Rz. 73

Art. 912 code civil definiert die Pflichtteile als die den Pflichtteilsberechtigten frei von Belastungen vorbehaltenen Güter und Rechte (réserve légale, Pflichtteilsrechte). Freilich gilt dies seit der Reform 2006 nur noch sehr eingeschränkt: Der Pflichtteilsberechtigte kann auch dann, wenn er durch Geltendmachung der Herabsetzungsklage seine dingliche Beteiligung am Nachlass erreicht hat, vom testamentarisch bzw. durch Schenkung Begünstigten nur einen Ausgleich in Geld verlangen.[74] Der Pflichtteil darf nicht mit der Testamentsvollstreckung (Art. 1030 c.c.) oder der Nacherbfolge (Art. 1054 c.c.) belastet werden.

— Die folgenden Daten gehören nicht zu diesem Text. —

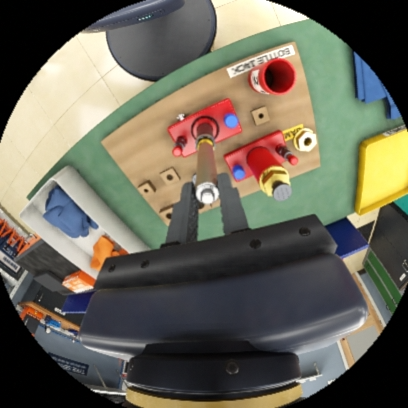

Der pflichtteilsberechtigte befreite Vorerbe kann auch über die ihm zugewandten Gegenstände durch Schenkung oder Testament ohne Beschränkung verfügen, Art. 1059 c.c.[75] Voraussetzung für die Entstehung des Pflichtteilsrechts ist, dass der Betroffene zur gesetzlichen Erbfolge berufen wäre und dass er die Erbschaft angenommen hat. Der verbleibende Teil des Vermögens stellt den verfügbaren Nachlass (quotité disponible) dar, über den der Erblasser durch Schenkungen unter Lebenden und Vermächtnisse verfügen kann, Art. 912 Abs. 2 c.c.

 

Rz. 74

Pflichtteilsberechtigt sind die Abkömmlinge des Erblassers. Sind keine Abkömmlinge vorhanden, kam nach altem Recht ein Pflichtteil der Aszendenten in Betracht. Der Pflichtteil der Aszendenten ist durch die Streichung von Art. 914 c.c. im Rahmen der Erbrechtsreform 2006 beseitigt worden. Sie können, wenn der Erblasser keine Abkömmlinge hinterlässt, gem. Art. 738–2 Abs. 1 c.c. allenfalls die von ihnen dem Erblasser geschenkten Güter zurückverlangen (droit de retour).

 

Rz. 75

Die Reform von 2001 verschaffte dem Ehegatten – und das gilt in gleicher Weise für den Partner einer in Frankreich seit 2013 möglich gleichgeschlechtlichen Ehe – erstmalig ein Pflichtteil schon einmal für den Fall, dass der Erblasser weder Abkömmlinge noch Aszendenten hinterlassen hatte – also keine pflichtteilsberechtigten Verwandten – und der Ehegatte gem. Art. 757–2 c.c. gesetzlicher Alleinerbe wäre. Die Reform von 2006 gab den Vorrang der Aszendenten auf. Gem. Art. 914–1 c.c. hat der Ehegatte also nun ein Pflichtteil i.H.v. einem Viertel des Nachlasses, wenn der Erblasser keine Abkömmlinge hinterlässt und die Ehe nicht geschieden ist. Die bislang bestehenden weiteren Bedingungen, dass der überlebende Ehegatte vom Erblasser nicht schuldig von Tisch und Bett getrennt worden und der überlebende Ehegatte keine Klage auf Trennung oder Scheidung erhoben hat, sind durch das Reformgesetz 2006 gestrichen worden.

 

Rz. 76

Im Fall der einverständlichen Trennung von Tisch und Bett können die Eheleute gem. Art. 301 c.c. auch auf die Rechte aus Art. 756–757–3 cc. und aus Art. 764–766 c.c. verzichten.

[74] Die Rechtsnatur des Pflichtteils ist wohl weiterhin nicht ganz geklärt. Auch wenn der Pflichtteilsberechtigte nur Zahlung von Geld verlangen kann, wird er aber doch wohl als echter Miterbe am Nachlass beteiligt – so Gresser, in: Röthel, Reformfragen des Pflichtteilsrechts, 2007, S. 228; Merkle, Pflichtteilsverzicht, S. 108. Kritisch hierzu erste Stellungnahmen in der französischen Literatur. Grimaldi sieht hierin eine "Monetarisierung" des Pflichtteils. Die mit der Beteiligung am Familienvermögen wie Sachen, Häusern, Bildern oder Unternehmen verbundene menschliche Dimension des Noterbrechts werde aufgegeben, indem der Noterbe nur noch einen Scheck erhalte (Grimaldi, Présentation de la loi du 23 juin 2006 portant réforme des successions et des libéralités, Recueil Dalloz 2006, 2551, 2554).
[75] Zu den Verzichtsmöglichkeiten siehe Rdn 87.